When to use offline events to source candidates: There are two cardinal rules when it comes to offline sourcing. First, don’t force it, and second, present an authentic version of yourself and your employer. If an opportunity comes around and a connection is made, there’s a high chance for conversion. But you always run the risk of leaving a potential candidate with a less-than-ideal impression of you and your employer if you’re too pushy and untruthful about the employee experience at your organization.
In short, an effective sourcing strategy incorporates multiple tactics
We’ll end this article the same way we began it: With the fact that 65% of HR leaders believe that sourcing talent has become more difficult since the COVID-19 pandemic. If you made it this far, you probably relate to this sentiment. But rather than leave you to handle that struggle on your own, we have some final parting advice:
Evaluate your current sourcing methods, and determine what’s working and what’s not.
Identify any strategies you can add to your sourcing process (hint: there are six great options above).
Make a plan to put those new strategies into action. If you need some help with that, we’ll have an in-depth how-to guide for kicking off the sourcing strategies covered in this article on the blog soon.
Continuously measure the success of each strategy and adjust as needed. You can do this by comparing the offer acceptance rates between different sourcing channels, as well as calculating the average tenure of hires from various sources. Most HR software tools have a reporting function that can help you do this, or you can invest in an HR analytics platform that will pull in data from all of your various systems.
Check out our related content What To Ask In A Candidate Experience Survey, where we explain the value of capturing feedback about your recruitment experience from new hires.
Got two minutes? Watch our short video that offers tips for recruiting passive candidates:
*The Software Advice Recruiting Strategy Survey was conducted in July 2021. We collected 300 responses from workers with recruiting responsibilities at U.S. employers. The goal of this survey was to learn how much companies are struggling with recruiting and hiring, and what solutions they’ve considered to improve recruiting and hiring outcomes.

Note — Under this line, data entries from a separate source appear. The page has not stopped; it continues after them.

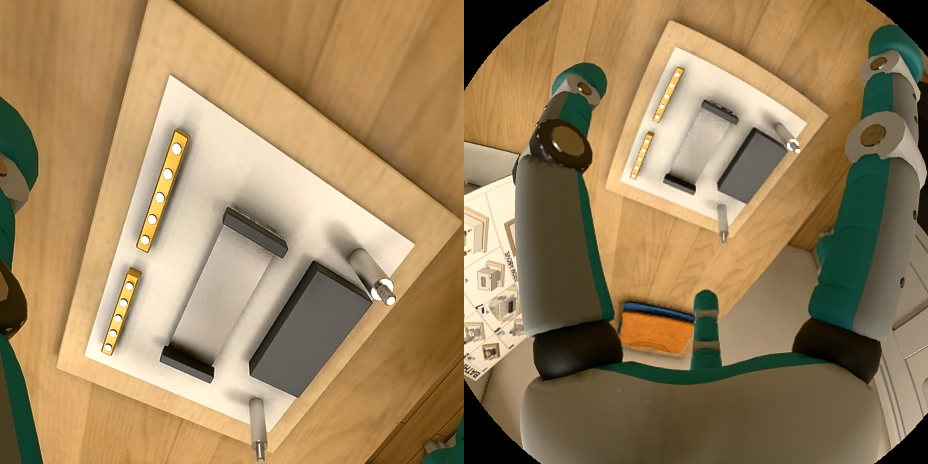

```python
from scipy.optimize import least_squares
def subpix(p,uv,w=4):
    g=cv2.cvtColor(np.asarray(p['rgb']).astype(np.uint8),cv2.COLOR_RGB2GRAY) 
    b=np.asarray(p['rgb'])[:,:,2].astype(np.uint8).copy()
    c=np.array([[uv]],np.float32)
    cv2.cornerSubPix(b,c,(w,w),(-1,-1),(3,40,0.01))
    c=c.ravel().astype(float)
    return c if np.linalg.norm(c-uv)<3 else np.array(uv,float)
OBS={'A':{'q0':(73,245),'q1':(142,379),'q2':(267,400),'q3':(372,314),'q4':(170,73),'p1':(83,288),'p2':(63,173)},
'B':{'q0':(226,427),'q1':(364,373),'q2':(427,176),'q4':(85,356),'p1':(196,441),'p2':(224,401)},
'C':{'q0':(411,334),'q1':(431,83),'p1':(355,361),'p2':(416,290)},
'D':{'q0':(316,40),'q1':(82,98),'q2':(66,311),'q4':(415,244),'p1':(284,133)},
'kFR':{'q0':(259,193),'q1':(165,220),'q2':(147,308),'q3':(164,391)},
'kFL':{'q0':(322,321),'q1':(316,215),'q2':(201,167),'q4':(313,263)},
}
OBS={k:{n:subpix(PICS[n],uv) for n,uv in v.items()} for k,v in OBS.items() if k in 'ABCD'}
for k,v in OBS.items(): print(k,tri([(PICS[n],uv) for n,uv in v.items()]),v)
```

**Software Advice’s 2022 Remote Work Culture Survey was conducted in January 2022 among 195 HR leaders at U.S. companies with at least six employees who had transitioned from mostly on-site work to mostly hybrid or remote work. An HR leader is defined as any HR employee with the role of HR manager or higher at their organization. The goal of this survey was to learn how the transition to hybrid and remote work impacted toxic employee behaviors.